Finally, we briefly discuss the other covariates' estimated (and unreported) coefficients. To begin with, the results concerning the variable assumed to be exogenous are broadly consistent with those in Tables 5 and 6. Moreover, in both the OLS and IV sectoral estimates, the coefficient of the endogenous export dummy is generally -as expected- positive and significant, leaving out the case of the manufacturing MLT sector (where it fails to achieve significance in the productivity-wage IV regression). A possible criticism underlying these estimates is that firm age may not be a suitable instrumental variable for the export dummy (as selection effects imply older producers are more productive). While we are aware of this (but also lack valid alternatives to instrument exporter status), we have to stress that the main focus of our paper is the impact exerted by agglomeration upon the productivity-wage differential. Thus, as a robustness check, we have re-run all OLS and IV estimates while excluding the export dummy from the regressors list (as well as firm age from the IV set) and have found results similar to those presented in Tables 7 and 8. Since the impact of urbanization does not depend on whether the export dummy is dropped from the specification or not, we have preferred to present the estimates obtained when it is included. Theoretical and empirical results suggest that exporter status may yield higher productivity rather than being simply due to selection (see, Fryges and Wagner (2008) on the "learning-by-exporting" hypothesis). In such a case, the choice itself of dropping the export index may entail an omitted variable bias.Footnote 20

To sum up, the evidence of the IV sectoral estimates strengthens the idea that once both productivity and wages are taken into account, the location advantages of urban agglomerations concern only firms producing services characterized by high technological intensity. In contrast, for suppliers of services active in less technologically sophisticated sectors, the productivity benefits of locating in urban areas are likely to be overwhelmed by higher labour costs. Also, estimates imply that, on average, industrial establishments operating in high-density areas either enjoy no advantage or even face a competitiveness loss (as the upward pressure on wages is higher than that on productivity).Footnote 21

6 Conclusions

We have analysed the productivity–wage relation using a novel and integrated database that considers establishment information for subregional areas in the Italian region of Lombardy. The classification of the degree of urbanization we have applied is established at the European level and is thus suitable for international comparisons. In particular, we have investigated whether an urban-nonurban agglomeration divide exists and have estimated the impact of industry- and firm-specific effects.
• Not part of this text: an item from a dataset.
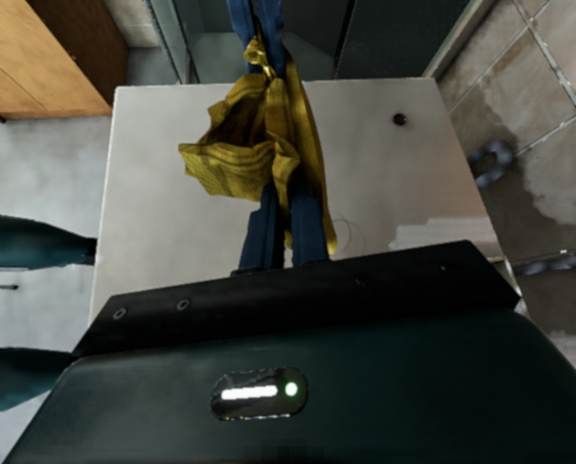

The crucial issue is whether density matters, as is generally acknowledged when analysing productivity or wage differentials in urban and nonurban areas. However, the answer to this question is controversial since, ultimately, the productivity–wage gap is the key indicator of an urban advantage.

Density per se does not positively affect productivity, thus negatively impacting the productivity–wage gap. However, agglomeration significantly impacts productivity and wage differentials at the local level when considering the technological and knowledge-based resources characterizing the industrial mix within urban and nonurban agglomerations.

We adopt an industry classification that enables us to identify manufacturing and service activities according to technological and knowledge-intensity features, in order to better capture the potential interactions between geographical proximity and the transmission of knowledge spillovers. Moreover, the introduction of firm-level variables allows us to control the moderating role of firm-related effects, and particularly those concerning job characteristics.

When an interaction with dummy variables reflecting an industry's technological level is considered, a positive effect is operational in manufacturing. This pattern is also confirmed in services and is mainly driven by high-technology and knowledge-intensive manufacturing plants.

As concerns wages, localization in high-density areas shows a positive and significant effect on compensation in both manufacturing and services. Nevertheless, sectoral characteristics may further widen this effect when associated with agglomeration economies. When located in high-density areas, manufacturing plants in high-technology industries show an additional increase in compensation. Plants operating in high-technology services localized in high-density areas get a further wage increase, whereas the extra premium for knowledge-intensive services is not significant. In other words, wages in the KWNMS sectors are higher overall, without any premium related to localization.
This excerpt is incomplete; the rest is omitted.